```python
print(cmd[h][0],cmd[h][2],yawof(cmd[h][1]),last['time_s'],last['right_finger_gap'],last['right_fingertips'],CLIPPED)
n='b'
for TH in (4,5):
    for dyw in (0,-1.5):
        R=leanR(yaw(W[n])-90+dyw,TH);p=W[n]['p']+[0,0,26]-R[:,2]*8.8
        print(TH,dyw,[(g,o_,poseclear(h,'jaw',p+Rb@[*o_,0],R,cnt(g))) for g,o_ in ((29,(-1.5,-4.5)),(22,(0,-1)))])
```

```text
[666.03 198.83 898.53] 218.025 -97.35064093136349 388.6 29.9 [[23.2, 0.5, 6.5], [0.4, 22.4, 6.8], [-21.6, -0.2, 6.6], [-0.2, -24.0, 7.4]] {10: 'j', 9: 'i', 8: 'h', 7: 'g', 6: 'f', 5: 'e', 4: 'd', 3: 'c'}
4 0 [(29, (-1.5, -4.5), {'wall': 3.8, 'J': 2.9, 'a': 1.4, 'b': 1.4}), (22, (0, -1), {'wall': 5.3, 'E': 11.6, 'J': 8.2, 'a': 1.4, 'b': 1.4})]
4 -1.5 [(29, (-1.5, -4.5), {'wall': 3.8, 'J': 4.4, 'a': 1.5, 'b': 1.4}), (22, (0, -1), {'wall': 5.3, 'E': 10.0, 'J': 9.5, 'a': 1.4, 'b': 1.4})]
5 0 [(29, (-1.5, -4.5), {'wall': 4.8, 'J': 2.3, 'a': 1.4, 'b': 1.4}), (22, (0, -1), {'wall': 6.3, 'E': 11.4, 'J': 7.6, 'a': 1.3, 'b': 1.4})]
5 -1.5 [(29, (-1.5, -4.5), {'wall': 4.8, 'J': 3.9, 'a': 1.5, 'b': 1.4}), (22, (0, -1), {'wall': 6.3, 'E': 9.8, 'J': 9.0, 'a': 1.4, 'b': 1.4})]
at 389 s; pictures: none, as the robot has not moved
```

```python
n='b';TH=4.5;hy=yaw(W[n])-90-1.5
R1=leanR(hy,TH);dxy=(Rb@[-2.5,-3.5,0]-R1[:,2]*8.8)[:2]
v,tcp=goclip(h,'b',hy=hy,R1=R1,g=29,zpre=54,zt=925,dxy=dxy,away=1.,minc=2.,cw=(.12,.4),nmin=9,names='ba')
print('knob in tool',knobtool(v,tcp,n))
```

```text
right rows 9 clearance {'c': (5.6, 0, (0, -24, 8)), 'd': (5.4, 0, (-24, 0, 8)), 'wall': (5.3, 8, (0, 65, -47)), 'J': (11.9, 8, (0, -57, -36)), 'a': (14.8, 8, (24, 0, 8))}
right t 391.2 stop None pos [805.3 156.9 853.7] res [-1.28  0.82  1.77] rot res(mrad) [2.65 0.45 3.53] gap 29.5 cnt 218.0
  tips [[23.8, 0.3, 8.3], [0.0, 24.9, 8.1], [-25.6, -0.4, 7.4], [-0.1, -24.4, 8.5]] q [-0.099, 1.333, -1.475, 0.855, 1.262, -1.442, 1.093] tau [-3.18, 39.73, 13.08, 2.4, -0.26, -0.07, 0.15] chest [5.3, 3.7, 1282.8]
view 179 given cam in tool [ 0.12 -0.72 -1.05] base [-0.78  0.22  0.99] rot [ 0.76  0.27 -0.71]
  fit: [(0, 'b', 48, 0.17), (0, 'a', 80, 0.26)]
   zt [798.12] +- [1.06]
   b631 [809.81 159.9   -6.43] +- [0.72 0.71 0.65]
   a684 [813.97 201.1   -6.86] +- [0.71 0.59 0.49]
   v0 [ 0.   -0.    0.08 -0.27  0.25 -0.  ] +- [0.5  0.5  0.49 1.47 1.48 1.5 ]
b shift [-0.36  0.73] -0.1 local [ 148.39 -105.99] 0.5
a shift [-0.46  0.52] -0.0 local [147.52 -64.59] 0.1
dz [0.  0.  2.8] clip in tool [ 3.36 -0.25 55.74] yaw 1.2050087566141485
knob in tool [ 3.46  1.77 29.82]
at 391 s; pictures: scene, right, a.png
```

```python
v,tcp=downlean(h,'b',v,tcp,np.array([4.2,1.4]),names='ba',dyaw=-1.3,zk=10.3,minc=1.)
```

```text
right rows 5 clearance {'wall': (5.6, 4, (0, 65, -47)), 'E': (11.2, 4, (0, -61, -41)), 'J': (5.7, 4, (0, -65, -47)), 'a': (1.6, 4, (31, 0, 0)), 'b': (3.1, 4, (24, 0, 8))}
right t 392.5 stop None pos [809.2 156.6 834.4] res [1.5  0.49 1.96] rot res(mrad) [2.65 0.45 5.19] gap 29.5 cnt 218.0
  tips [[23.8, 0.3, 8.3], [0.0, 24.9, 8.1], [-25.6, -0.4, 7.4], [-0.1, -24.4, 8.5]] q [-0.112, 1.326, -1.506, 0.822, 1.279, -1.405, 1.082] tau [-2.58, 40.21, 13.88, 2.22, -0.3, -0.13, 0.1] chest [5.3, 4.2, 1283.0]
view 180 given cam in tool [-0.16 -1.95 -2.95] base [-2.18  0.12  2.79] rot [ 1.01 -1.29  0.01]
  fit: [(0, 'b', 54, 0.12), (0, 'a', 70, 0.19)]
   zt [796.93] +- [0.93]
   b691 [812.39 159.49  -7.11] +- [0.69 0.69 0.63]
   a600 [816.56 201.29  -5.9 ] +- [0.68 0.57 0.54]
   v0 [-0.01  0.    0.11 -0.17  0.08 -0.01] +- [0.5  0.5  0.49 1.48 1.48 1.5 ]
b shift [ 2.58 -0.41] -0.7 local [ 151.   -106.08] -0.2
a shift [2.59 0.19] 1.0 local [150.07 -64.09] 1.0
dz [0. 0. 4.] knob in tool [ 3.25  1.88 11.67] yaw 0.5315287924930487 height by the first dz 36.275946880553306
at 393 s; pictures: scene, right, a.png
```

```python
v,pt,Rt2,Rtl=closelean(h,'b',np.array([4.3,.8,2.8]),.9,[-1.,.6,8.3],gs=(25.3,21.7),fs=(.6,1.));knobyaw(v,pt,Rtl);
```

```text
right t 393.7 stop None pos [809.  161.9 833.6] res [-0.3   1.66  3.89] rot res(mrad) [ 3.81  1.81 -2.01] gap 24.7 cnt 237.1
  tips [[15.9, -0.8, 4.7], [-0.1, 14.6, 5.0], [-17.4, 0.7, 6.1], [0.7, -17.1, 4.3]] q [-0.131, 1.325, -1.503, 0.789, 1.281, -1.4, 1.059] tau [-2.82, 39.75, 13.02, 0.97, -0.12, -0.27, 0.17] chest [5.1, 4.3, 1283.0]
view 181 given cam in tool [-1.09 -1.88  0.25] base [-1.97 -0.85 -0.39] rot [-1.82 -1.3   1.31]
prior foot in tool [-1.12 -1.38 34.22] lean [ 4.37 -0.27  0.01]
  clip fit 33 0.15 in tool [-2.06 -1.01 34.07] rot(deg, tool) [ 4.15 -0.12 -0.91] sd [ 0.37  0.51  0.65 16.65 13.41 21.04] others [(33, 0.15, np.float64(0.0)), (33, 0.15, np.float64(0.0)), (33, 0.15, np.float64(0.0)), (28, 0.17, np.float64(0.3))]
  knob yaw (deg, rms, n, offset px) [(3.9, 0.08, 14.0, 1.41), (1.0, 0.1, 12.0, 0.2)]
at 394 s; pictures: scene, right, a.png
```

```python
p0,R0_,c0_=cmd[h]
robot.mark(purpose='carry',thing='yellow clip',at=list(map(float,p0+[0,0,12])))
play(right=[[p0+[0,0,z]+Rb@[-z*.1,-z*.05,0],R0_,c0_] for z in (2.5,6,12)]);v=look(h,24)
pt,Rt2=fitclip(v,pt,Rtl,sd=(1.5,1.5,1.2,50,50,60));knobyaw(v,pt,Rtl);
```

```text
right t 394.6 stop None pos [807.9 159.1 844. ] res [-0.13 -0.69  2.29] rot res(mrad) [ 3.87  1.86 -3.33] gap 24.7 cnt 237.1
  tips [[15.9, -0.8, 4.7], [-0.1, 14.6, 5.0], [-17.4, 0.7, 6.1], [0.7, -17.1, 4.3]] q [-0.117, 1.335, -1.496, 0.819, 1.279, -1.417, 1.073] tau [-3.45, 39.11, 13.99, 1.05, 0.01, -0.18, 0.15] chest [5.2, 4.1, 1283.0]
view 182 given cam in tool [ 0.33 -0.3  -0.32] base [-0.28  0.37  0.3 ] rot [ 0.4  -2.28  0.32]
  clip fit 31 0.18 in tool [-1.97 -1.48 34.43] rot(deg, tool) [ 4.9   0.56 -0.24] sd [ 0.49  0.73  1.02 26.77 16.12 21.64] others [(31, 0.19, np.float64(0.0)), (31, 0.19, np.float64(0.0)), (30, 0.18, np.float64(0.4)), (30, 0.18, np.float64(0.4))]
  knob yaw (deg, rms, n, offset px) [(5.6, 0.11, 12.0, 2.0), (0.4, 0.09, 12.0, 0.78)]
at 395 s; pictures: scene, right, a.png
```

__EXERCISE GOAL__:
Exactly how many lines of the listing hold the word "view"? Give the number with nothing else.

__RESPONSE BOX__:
4